A transsexual may have a wider range of experience in some areas
than a crossdresser, but that by no means makes the crossdresser's
experiences or motivations any less valid. If a transsexual chooses
to remain non-operative, that is her prerogative, and does not somehow
make her ingenuine. A transsexual who chooses to slip into hiding
in society once they pass, or a crossdresser who remains in hiding
are no less worthy because they choose to live in stealth -- it
takes a very specific type of person to be an activist, and this
responsibility should not be expected of everyone. These are all
valid choices, and given the exact same circumstances in our own
lives, we might be compelled to make those exact same decisions.
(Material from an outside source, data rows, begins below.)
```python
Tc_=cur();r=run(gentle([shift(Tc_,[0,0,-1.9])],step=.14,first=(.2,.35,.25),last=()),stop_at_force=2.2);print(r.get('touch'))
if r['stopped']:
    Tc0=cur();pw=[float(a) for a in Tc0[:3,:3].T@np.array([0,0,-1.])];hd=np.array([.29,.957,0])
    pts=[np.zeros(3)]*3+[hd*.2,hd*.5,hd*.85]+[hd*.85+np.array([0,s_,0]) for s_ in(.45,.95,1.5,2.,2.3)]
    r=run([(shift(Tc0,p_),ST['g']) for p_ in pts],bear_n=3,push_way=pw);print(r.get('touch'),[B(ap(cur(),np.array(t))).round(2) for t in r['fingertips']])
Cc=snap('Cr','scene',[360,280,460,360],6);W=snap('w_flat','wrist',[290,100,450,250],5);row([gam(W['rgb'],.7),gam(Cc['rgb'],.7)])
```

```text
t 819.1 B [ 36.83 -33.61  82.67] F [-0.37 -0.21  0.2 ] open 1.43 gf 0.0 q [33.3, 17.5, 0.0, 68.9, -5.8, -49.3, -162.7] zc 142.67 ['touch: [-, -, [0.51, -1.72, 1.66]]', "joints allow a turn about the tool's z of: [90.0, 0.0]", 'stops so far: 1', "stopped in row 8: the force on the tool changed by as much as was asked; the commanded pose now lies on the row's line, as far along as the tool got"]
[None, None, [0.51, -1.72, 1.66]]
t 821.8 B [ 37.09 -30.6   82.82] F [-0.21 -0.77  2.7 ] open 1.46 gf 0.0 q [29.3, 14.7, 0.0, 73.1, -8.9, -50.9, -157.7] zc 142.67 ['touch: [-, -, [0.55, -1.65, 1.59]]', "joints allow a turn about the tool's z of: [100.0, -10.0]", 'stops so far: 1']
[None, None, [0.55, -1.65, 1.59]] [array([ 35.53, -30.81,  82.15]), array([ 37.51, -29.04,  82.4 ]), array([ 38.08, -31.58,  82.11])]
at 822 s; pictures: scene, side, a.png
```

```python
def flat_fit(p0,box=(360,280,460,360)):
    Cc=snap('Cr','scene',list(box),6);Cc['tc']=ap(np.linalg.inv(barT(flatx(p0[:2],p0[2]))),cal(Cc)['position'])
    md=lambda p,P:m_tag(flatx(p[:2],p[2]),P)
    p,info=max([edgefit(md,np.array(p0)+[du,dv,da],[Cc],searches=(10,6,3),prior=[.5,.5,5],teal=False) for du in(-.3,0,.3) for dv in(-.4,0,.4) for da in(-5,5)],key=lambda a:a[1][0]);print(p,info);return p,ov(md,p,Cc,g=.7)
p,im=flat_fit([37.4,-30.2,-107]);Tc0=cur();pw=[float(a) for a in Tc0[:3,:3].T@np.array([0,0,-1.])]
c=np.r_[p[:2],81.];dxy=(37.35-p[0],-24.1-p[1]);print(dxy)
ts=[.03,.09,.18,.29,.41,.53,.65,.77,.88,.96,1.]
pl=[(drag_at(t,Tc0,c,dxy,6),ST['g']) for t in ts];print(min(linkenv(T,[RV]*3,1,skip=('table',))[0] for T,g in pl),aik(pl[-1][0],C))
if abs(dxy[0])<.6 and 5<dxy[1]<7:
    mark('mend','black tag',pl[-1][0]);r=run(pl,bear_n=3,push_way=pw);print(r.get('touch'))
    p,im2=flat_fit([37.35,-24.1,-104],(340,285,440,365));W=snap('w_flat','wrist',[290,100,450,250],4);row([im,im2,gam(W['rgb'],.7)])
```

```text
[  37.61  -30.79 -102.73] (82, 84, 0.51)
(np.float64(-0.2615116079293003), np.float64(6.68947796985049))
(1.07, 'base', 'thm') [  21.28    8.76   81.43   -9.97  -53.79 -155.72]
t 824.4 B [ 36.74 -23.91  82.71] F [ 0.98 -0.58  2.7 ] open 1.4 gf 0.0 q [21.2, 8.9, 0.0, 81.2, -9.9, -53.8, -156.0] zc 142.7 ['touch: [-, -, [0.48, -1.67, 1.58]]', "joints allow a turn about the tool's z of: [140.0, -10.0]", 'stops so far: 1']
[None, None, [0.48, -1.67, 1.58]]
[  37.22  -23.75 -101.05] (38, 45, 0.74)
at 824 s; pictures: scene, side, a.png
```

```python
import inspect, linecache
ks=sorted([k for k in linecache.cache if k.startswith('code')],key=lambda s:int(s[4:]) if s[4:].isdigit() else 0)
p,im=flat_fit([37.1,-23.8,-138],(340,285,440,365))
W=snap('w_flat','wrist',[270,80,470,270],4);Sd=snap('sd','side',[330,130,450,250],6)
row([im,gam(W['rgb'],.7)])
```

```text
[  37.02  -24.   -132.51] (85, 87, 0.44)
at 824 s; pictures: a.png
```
Ours is a fractured and marginalized community as it is. We need
to find our commonalities, respect our differences, and find our
strength together (even those living in stealth are more than welcome
to the information and support on this site). We are sometimes all
that we have.
Marriage
and the Transgendered Person
(In
development -- I wish to have this written and discussed by people
more successful than I at achieving this.)
When
To Tell
How
To Tell
She
(or He) May React Badly
Resources
For Your Partner's Support
Dating
And Relating To A Lover Or Potential Partner:
Should I Tell? When and How?
Dating
Strangers... Safely
Dating
can be dangerous, especially with dating straight men or men who
are not yet fully comfortable with their sexuality (and this is
not always visible in the beginning; this danger is also not necessarily
limited to men). This can be complicated moreso by "Tranny
Chasers," who will often either be fetishists of a sort who
will view you as not much more than a novelty sex toy, or else questioning
men who might just as easily play with you, then turn around and
blame you for their guilty feelings... and possibly take it out
on you physically or emotionally. First impressions
are never enough, as some questioning men may be completely
believing their own words when they express their affection for
you -- and therefore not betray their hidden prejudices and guilt,
because those things are completely submerged during the conversation.
In
the leather community, a concept was developed which is perfect
for transwomen who are going on blind dates -- especially with men
who know they are trans -- although it requires the assistance of
a friend who can be trusted completely. It is often called the "silent
alarm," and there are several variations... you can settle
on what is most comfortable for you.
As
preliminaries, for your first meeting, always insist on a public
place. A restaurant or a mall coffee shop is ideal. Never agree
to meet a stranger in a private place such as a hotel room or home.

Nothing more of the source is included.